The totality of the circumstances surrounding Respondent's apprehension leaves little doubt that the police lacked the "other specific circumstances" necessary to justify pursuit of the Respondent up three flights of stairs and into his residence. "If these circumstances could combine with flight to justify pursuit, then in essence the right to inquire would be tantamount to the right to seize, and there would, in fact, be no right " to be let alone.'" That is not, nor should it be, the law." Holmes at 1058, quoting People v. May.

Indeed, Officer Avella did not try to convince the Court that he had probable cause to arrest Respondent in his home. Rather, the Officer testified on direct examination that Respondent was not placed under arrest until he was positively identified by Complainant. Specifically, the testimony was elicited as follows:

Q."Based on the [positive identification] what action did you take at that point?

A."We stepped back in the vestibule and we placed [Respondent] under arrest."

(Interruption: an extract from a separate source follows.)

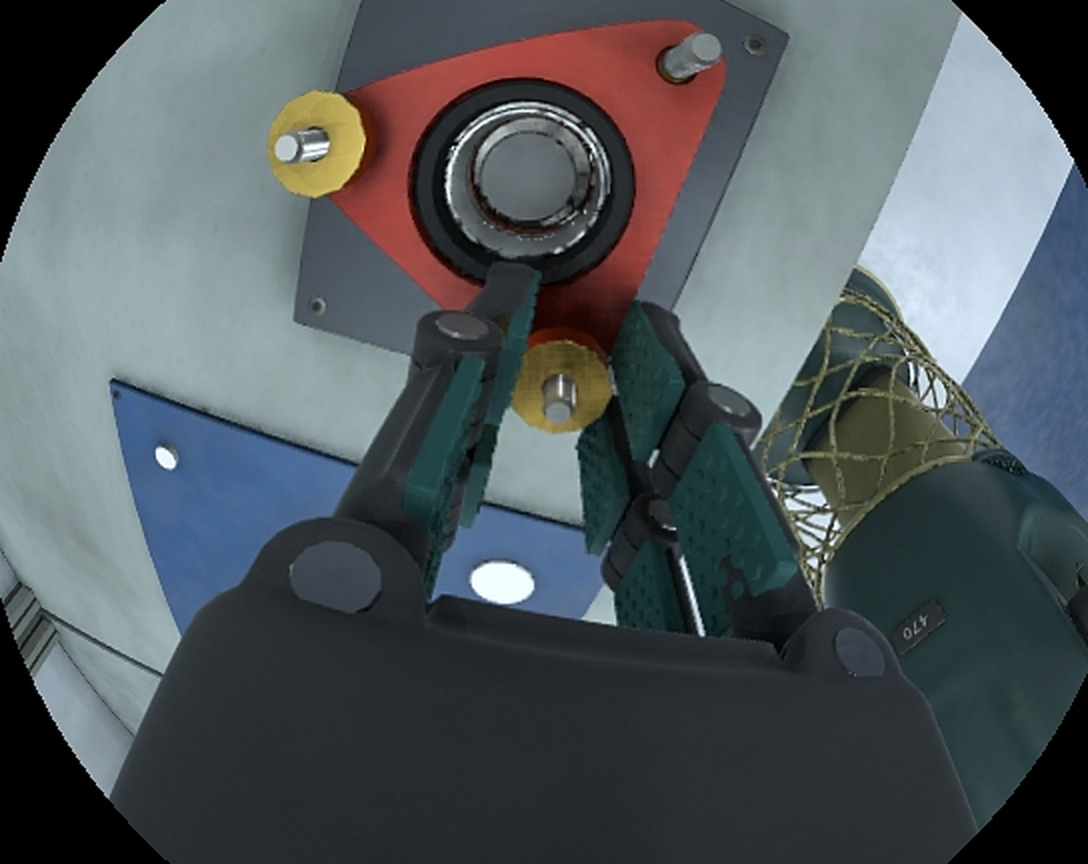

As previously discussed, Officer Avella's subjective belief that Respondent was placed under arrest subsequent to the identification procedure is not dispositive. However, it is certainly significant that the officer, as inferred from his testimony, recognized the absence of probable cause at the time Respondent was lifted out of his apartment, handcuffed, questioned and brought [*6]downstairs for a show-up.

Unlike the circumstances in Jones, where "...the identification of the defendant [was] not the product of' the Payton violation...but of the police having probable cause to believe that the defendant was the perpetrator..." (Jones 2 NY3d at 243-244) , here, the identification of Respondent was effectuated precisely due to the causal link' between the Payton violation and the show-up. People v. Gethers, 86 NY2d 159 at 162.

In Gethers, the Court of Appeals addressed this very issue, whether an identification procedure should be suppressed as the product of an unlawful arrest. The Court therein recognized that illegally obtained evidence which " has been come at by exploitation of that illegality'" should be suppressed. Gethers at 161-162, quoting Wong Sun v. United States, 371 U.S. 471 at 488 (1963). In suppressing the identification procedure, the Gethers Court found that "the identification of defendant ... immediately following the illegal arrest and detention of defendant, was a product of the illegality ... The causal link between the arrest and identification is obvious and unattenuated the illegal seizure and detention of defendant not only made the identification possible, but was done for the purpose of displaying him to [the complainant] thereby securing a pretrial identification to be used to bolster [the] in court identification[.]" Gethers at 162-163.

Likewise, because Respondent herein was arrested inside his home, in violation of Payton and without probable cause, this Court finds that the show-up identification that followed must be suppressed since it was the direct product of the illegal seizure and detention. United States v. Crews, 445 U.S. 463, 100 S.Ct. 1244 (1980); People v. Brnja 50 NY2d 366, 406 NE2d 1066 (1980); People v. Butler 90 AD2d 797, 455 NYS2d 647 (2nd Dept. 1982).

In view of the foregoing, Respondent's motion to suppress is granted and the matter is hereby adjourned for the commencement of an independent source hearing.

The above constitutes the decision and order of the Court.

E N T E R:

____________________________Juan M. Merchan, J.F.C.